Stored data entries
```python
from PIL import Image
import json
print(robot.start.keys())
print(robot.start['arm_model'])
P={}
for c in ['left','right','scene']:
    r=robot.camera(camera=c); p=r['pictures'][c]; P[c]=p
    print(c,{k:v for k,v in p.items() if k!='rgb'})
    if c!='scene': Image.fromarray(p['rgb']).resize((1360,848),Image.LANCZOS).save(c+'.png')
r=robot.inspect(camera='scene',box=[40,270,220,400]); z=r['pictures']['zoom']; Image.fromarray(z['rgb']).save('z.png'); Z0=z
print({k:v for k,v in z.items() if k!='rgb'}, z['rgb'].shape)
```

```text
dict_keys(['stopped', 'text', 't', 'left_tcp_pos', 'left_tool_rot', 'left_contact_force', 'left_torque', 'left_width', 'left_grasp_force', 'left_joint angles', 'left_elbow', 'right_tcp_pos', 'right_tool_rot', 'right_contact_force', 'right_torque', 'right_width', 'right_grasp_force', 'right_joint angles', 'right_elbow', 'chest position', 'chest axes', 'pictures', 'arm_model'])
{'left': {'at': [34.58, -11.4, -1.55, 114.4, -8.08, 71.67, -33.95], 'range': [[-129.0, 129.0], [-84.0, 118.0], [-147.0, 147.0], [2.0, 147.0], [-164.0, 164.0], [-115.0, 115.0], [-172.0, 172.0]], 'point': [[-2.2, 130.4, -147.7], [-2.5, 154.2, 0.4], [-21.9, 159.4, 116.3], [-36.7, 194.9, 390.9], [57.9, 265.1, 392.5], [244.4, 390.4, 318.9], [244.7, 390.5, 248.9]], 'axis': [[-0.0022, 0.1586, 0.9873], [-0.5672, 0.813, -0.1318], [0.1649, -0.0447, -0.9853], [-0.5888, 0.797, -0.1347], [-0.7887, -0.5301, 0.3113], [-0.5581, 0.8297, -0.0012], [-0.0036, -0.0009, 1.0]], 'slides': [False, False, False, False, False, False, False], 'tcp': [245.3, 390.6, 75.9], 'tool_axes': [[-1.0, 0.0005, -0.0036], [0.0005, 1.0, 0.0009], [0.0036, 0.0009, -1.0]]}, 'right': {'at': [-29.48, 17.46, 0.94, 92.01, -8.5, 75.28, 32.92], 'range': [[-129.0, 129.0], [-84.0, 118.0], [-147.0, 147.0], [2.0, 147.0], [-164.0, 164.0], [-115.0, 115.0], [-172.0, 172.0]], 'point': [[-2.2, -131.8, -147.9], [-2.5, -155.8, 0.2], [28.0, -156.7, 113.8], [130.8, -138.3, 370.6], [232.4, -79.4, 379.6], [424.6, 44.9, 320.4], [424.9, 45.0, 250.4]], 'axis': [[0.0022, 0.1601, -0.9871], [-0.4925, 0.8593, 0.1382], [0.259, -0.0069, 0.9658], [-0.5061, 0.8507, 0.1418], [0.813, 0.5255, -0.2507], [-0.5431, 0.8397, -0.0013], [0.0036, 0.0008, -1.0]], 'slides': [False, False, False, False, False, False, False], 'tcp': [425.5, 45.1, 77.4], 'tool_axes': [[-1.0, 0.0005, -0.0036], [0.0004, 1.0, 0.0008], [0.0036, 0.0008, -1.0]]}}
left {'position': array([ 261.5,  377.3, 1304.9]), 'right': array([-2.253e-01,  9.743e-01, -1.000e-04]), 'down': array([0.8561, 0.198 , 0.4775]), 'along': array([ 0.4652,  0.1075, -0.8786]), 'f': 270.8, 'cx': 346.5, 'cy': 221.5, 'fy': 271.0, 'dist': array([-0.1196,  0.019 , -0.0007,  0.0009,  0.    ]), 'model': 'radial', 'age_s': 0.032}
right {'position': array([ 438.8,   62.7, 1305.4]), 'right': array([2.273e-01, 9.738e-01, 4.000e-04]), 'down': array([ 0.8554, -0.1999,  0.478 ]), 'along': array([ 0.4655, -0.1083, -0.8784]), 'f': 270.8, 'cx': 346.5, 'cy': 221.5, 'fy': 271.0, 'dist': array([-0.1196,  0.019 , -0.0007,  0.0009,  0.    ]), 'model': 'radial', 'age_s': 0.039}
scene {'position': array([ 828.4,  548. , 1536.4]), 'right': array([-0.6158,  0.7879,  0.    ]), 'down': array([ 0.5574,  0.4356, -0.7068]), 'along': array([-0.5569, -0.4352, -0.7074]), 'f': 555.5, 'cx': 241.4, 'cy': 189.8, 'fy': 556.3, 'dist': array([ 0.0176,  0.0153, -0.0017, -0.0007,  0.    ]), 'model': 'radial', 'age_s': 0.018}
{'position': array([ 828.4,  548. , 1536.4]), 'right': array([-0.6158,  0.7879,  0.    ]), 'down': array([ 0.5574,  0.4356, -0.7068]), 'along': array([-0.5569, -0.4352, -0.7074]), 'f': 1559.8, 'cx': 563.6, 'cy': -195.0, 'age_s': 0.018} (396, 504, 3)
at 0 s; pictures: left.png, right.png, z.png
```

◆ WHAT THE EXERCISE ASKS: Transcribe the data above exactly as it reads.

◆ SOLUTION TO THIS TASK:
```python
from PIL import Image
import json
print(robot.start.keys())
print(robot.start['arm_model'])
P={}
for c in ['left','right','scene']:
    r=robot.camera(camera=c); p=r['pictures'][c]; P[c]=p
    print(c,{k:v for k,v in p.items() if k!='rgb'})
    if c!='scene': Image.fromarray(p['rgb']).resize((1360,848),Image.LANCZOS).save(c+'.png')
r=robot.inspect(camera='scene',box=[40,270,220,400]); z=r['pictures']['zoom']; Image.fromarray(z['rgb']).save('z.png'); Z0=z
print({k:v for k,v in z.items() if k!='rgb'}, z['rgb'].shape)
```

```text
dict_keys(['stopped', 'text', 't', 'left_tcp_pos', 'left_tool_rot', 'left_contact_force', 'left_torque', 'left_width', 'left_grasp_force', 'left_joint angles', 'left_elbow', 'right_tcp_pos', 'right_tool_rot', 'right_contact_force', 'right_torque', 'right_width', 'right_grasp_force', 'right_joint angles', 'right_elbow', 'chest position', 'chest axes', 'pictures', 'arm_model'])
{'left': {'at': [34.58, -11.4, -1.55, 114.4, -8.08, 71.67, -33.95], 'range': [[-129.0, 129.0], [-84.0, 118.0], [-147.0, 147.0], [2.0, 147.0], [-164.0, 164.0], [-115.0, 115.0], [-172.0, 172.0]], 'point': [[-2.2, 130.4, -147.7], [-2.5, 154.2, 0.4], [-21.9, 159.4, 116.3], [-36.7, 194.9, 390.9], [57.9, 265.1, 392.5], [244.4, 390.4, 318.9], [244.7, 390.5, 248.9]], 'axis': [[-0.0022, 0.1586, 0.9873], [-0.5672, 0.813, -0.1318], [0.1649, -0.0447, -0.9853], [-0.5888, 0.797, -0.1347], [-0.7887, -0.5301, 0.3113], [-0.5581, 0.8297, -0.0012], [-0.0036, -0.0009, 1.0]], 'slides': [False, False, False, False, False, False, False], 'tcp': [245.3, 390.6, 75.9], 'tool_axes': [[-1.0, 0.0005, -0.0036], [0.0005, 1.0, 0.0009], [0.0036, 0.0009, -1.0]]}, 'right': {'at': [-29.48, 17.46, 0.94, 92.01, -8.5, 75.28, 32.92], 'range': [[-129.0, 129.0], [-84.0, 118.0], [-147.0, 147.0], [2.0, 147.0], [-164.0, 164.0], [-115.0, 115.0], [-172.0, 172.0]], 'point': [[-2.2, -131.8, -147.9], [-2.5, -155.8, 0.2], [28.0, -156.7, 113.8], [130.8, -138.3, 370.6], [232.4, -79.4, 379.6], [424.6, 44.9, 320.4], [424.9, 45.0, 250.4]], 'axis': [[0.0022, 0.1601, -0.9871], [-0.4925, 0.8593, 0.1382], [0.259, -0.0069, 0.9658], [-0.5061, 0.8507, 0.1418], [0.813, 0.5255, -0.2507], [-0.5431, 0.8397, -0.0013], [0.0036, 0.0008, -1.0]], 'slides': [False, False, False, False, False, False, False], 'tcp': [425.5, 45.1, 77.4], 'tool_axes': [[-1.0, 0.0005, -0.0036], [0.0004, 1.0, 0.0008], [0.0036, 0.0008, -1.0]]}}
left {'position': array([ 261.5,  377.3, 1304.9]), 'right': array([-2.253e-01,  9.743e-01, -1.000e-04]), 'down': array([0.8561, 0.198 , 0.4775]), 'along': array([ 0.4652,  0.1075, -0.8786]), 'f': 270.8, 'cx': 346.5, 'cy': 221.5, 'fy': 271.0, 'dist': array([-0.1196,  0.019 , -0.0007,  0.0009,  0.    ]), 'model': 'radial', 'age_s': 0.032}
right {'position': array([ 438.8,   62.7, 1305.4]), 'right': array([2.273e-01, 9.738e-01, 4.000e-04]), 'down': array([ 0.8554, -0.1999,  0.478 ]), 'along': array([ 0.4655, -0.1083, -0.8784]), 'f': 270.8, 'cx': 346.5, 'cy': 221.5, 'fy': 271.0, 'dist': array([-0.1196,  0.019 , -0.0007,  0.0009,  0.    ]), 'model': 'radial', 'age_s': 0.039}
scene {'position': array([ 828.4,  548. , 1536.4]), 'right': array([-0.6158,  0.7879,  0.    ]), 'down': array([ 0.5574,  0.4356, -0.7068]), 'along': array([-0.5569, -0.4352, -0.7074]), 'f': 555.5, 'cx': 241.4, 'cy': 189.8, 'fy': 556.3, 'dist': array([ 0.0176,  0.0153, -0.0017, -0.0007,  0.    ]), 'model': 'radial', 'age_s': 0.018}
{'position': array([ 828.4,  548. , 1536.4]), 'right': array([-0.6158,  0.7879,  0.    ]), 'down': array([ 0.5574,  0.4356, -0.7068]), 'along': array([-0.5569, -0.4352, -0.7074]), 'f': 1559.8, 'cx': 563.6, 'cy': -195.0, 'age_s': 0.018} (396, 504, 3)
at 0 s; pictures: left.png, right.png, z.png
```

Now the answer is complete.